Senza incorrere in vizio logico alcuno, pertanto, la sentenza impugnata ha riconosciuto l'elemento oggettivo del reato di appropriazione indebita nell'interversione del possesso manifestata con il rifiuto di restituire i beni mobili, nonostante la pattuizione della gratuità del deposito riferita anche dalla stessa ricorrente B.B., se non dietro pagamento di una somma di denaro non concordata.

4.2. Anche il motivo di ricorso volto a censurare il riconoscimento della responsabilità della ricorrente B.B. in ordine all'appropriazione indebita di cui si tratta tende, nella sostanza, ad ottenere una inammissibile ricostruzione dei fatti mediante criteri di valutazione diversi da quelli adottati dal giudice di merito, non potendosi ravvisare alcun vizio logico o giuridico, invece, nel riconoscimento del contributo causale offerto dalla predetta ricorrente alla consumazione del reato con la custodia dei beni mobili di cui si tratta nell'appartamento di cui era locataria e del quale disponeva delle chiavi, senza restituirli alla proprietaria, nella piena e riconosciuta consapevolezza del rifiuto del suo compagno di restituire i beni medesimi quale risposta al rifiuto della C.C. di corrispondere alcun contributo economico per la restituzione.

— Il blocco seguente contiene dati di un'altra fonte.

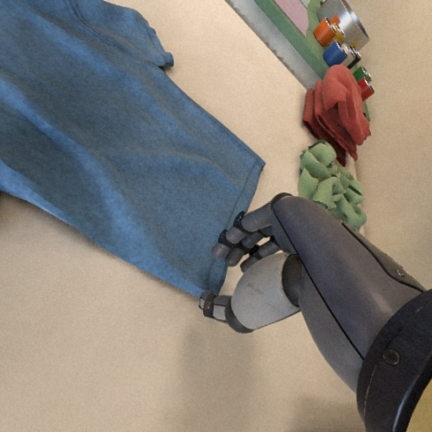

4.3. Manifestamente infondato, infine, è il terzo motivo di ricorso, con il quale viene prospettata una violazione del divieto di reformatio in pejus, ai sensi dell'art. 593 comma 3 cod. proc. pen., per essere stato revocato il beneficio della sospensione condizionale della pena concesso al A.A., pur nel difetto di appello del pubblico ministero.

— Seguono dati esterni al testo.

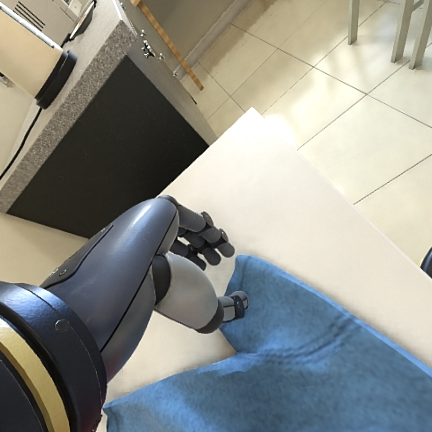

Deve rilevarsi, infatti, che il beneficio in parola, concesso in primo grado, è stato revocato dal giudice di appello perché concesso in presenza di condizioni ostative, avendo il A.A. già riportato una condanna ed essendogli stata contestata la recidiva reiterata.

In coerenza con la costante giurisprudenza di questa Corte di Cassazione, alla quale si intende dare seguito, pertanto, deve ribadirsi che non contravviene al divieto della "reformatio in peius" il giudice di appello che, pur in presenza di impugnazione proposto dal solo imputato, revochi il beneficio della sospensione condizionale, nelle ipotesi previste dai commi primo e terzo dell'art. 168 cod. pen., in quanto, in entrambi i casi, si tratta di provvedimenti dichiarativi, riguardanti effetti che si producono "ope legis" e presuppongono un'attività puramente ricognitiva e non discrezionale o valutativa, a differenza dell'ipotesi di cui al comma secondo del medesimo articolo che, invece, ha natura costitutiva e implica un giudizio sull'indole e sulla gravità del reato, rispetto al quale l'imputato deve essere posto nella condizione di potersi difendere (Sez. 2, n. 37009 del 30/06/2016, Rv. 267913 - 01; Sez. 6, n. 51131 del 15/11/2019, Rv. 277570 - 01).

5. Alla dichiarazione di inammissibilità dei ricorsi consegue, per il disposto dell'art. 616 cod. proc. pen., la condanna dei ricorrenti al pagamento delle spese processuali nonché al versamento, in favore della Cassa delle ammende, di una somma che, considerati i profili di colpa emergenti dai ricorsi, si determina equitativamente in euro tremila ciascuno.

P.Q.M.

Dichiara inammissibili i ricorsi e condanna i ricorrenti al pagamento delle spese processuali e al versamento della somma di euro tremila ciascuno in favore della cassa delle ammende.

Conclusione

Così deciso in Roma, il 7 dicembre 2023.

Depositato in Cancelleria l’11 marzo 2024.